01Goals
The organization starts with durable goal definitions: milestones, criteria, and dependencies. This is the contract for what work means.
- Goals decompose into milestones with explicit dependencies.
- Each criterion specifies its verification method: file check, command check, evaluator review, or human gate.
- Progress is measured by criteria passed, not by activity volume.
02Dispatch
A scheduler decides what is actionable and which agent should own it next. The system, not a meeting, determines who touches what.
- Dispatch carries spec, criteria, runtime context, prior attempts, and failure evidence.
- Agents are matched to work by role and capability rather than convenience.
- Retry budgets and escalation thresholds prevent infinite churn.
03Execution
Agents operate within bounded authority. They implement, review, analyze, or orchestrate, but always inside a declared role surface.
- Executors implement and produce artifacts.
- Reviewers verify against criteria and failure evidence.
- Architects evaluate structural coherence before drift hardens into the system.
04Evaluation
Every outcome is checked. Mechanical criteria use deterministic checks. Subjective criteria use explicit evaluator logic instead of passive trust.

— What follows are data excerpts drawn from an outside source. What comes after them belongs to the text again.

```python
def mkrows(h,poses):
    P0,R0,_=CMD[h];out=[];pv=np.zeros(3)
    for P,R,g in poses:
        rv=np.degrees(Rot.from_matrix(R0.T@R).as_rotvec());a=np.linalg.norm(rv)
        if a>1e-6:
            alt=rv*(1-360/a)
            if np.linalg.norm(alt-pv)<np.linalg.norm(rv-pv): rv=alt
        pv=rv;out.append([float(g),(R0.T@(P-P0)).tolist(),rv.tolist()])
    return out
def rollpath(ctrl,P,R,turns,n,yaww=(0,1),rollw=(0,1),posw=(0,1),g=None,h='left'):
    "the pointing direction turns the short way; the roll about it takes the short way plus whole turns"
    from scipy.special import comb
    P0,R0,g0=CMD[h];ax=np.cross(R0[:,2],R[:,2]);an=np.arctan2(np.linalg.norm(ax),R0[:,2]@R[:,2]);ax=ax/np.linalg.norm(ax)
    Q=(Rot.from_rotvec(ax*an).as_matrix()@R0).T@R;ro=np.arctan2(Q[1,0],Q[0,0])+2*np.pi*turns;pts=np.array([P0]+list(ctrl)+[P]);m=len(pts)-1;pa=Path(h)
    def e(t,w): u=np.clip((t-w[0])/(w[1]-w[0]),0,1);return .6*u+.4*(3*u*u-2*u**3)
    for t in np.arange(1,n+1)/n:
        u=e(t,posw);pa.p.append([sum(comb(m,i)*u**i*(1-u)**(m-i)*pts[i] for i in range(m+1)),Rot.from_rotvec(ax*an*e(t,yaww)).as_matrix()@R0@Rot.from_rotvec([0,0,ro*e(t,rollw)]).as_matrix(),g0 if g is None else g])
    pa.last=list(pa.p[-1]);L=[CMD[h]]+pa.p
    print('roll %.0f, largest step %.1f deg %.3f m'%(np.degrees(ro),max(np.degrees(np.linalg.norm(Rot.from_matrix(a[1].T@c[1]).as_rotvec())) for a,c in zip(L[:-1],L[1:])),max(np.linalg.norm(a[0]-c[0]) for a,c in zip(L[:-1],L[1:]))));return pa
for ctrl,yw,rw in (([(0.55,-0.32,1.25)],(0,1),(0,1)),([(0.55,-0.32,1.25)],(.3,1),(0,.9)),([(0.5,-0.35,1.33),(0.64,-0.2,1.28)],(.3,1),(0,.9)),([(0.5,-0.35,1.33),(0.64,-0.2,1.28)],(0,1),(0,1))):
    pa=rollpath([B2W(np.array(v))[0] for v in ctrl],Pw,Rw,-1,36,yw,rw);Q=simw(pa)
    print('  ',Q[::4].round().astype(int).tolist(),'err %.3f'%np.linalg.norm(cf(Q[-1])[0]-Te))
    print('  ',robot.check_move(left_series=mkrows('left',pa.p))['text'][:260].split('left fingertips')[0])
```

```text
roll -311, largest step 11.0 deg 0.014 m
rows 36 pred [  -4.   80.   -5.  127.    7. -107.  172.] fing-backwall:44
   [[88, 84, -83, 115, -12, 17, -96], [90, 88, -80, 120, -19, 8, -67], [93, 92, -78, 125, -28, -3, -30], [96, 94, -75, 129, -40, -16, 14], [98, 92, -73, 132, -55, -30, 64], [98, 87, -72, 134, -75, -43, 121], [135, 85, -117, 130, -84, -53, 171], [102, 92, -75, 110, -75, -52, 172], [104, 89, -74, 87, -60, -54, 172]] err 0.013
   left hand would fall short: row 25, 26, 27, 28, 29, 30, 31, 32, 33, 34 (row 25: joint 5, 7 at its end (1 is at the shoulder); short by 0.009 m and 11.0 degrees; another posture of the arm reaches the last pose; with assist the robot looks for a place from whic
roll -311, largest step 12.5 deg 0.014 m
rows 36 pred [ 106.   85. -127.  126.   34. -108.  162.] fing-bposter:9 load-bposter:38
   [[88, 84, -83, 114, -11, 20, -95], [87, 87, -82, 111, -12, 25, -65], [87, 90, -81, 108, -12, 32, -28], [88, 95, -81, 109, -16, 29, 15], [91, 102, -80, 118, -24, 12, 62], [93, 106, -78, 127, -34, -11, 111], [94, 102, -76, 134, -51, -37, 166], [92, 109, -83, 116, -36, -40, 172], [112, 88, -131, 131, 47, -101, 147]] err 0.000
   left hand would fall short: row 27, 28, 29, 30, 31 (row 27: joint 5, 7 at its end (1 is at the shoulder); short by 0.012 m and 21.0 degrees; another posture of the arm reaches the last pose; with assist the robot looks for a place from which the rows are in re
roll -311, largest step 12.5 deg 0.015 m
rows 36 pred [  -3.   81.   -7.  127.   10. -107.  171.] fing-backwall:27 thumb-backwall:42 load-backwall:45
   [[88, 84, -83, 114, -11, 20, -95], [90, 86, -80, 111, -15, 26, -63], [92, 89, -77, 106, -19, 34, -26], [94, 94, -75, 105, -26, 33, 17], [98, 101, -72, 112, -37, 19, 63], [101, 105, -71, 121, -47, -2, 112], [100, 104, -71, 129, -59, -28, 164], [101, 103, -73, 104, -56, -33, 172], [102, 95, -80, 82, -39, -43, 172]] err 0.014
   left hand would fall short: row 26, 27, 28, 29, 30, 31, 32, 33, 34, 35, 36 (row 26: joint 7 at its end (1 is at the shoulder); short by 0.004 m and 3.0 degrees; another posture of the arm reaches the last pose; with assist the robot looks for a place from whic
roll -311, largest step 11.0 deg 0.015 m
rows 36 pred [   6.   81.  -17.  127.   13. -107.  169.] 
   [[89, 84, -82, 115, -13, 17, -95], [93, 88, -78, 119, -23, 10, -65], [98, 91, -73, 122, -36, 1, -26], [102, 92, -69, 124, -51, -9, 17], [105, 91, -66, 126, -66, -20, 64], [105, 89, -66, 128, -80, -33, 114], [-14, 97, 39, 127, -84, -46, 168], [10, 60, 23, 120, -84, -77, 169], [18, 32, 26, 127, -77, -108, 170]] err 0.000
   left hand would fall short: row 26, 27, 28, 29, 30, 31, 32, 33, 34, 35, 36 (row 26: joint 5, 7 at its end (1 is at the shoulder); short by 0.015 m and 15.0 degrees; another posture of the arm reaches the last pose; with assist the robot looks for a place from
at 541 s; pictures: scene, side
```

- Evaluation is independent of execution.
- False passes and weak evidence are tracked as first-class failure signals.
- Criteria that cannot be verified cleanly are a design problem, not an implementation detail.
05Memory
Patterns, interviews, and post-mortems feed back into later cycles. The organization keeps a durable account of what succeeded and what failed.
- Worker interviews capture friction, workarounds, and improvement suggestions.
- Pattern detectors identify recurring strategies and failure modes.
- Knowledge is queryable and can be injected into future dispatch context.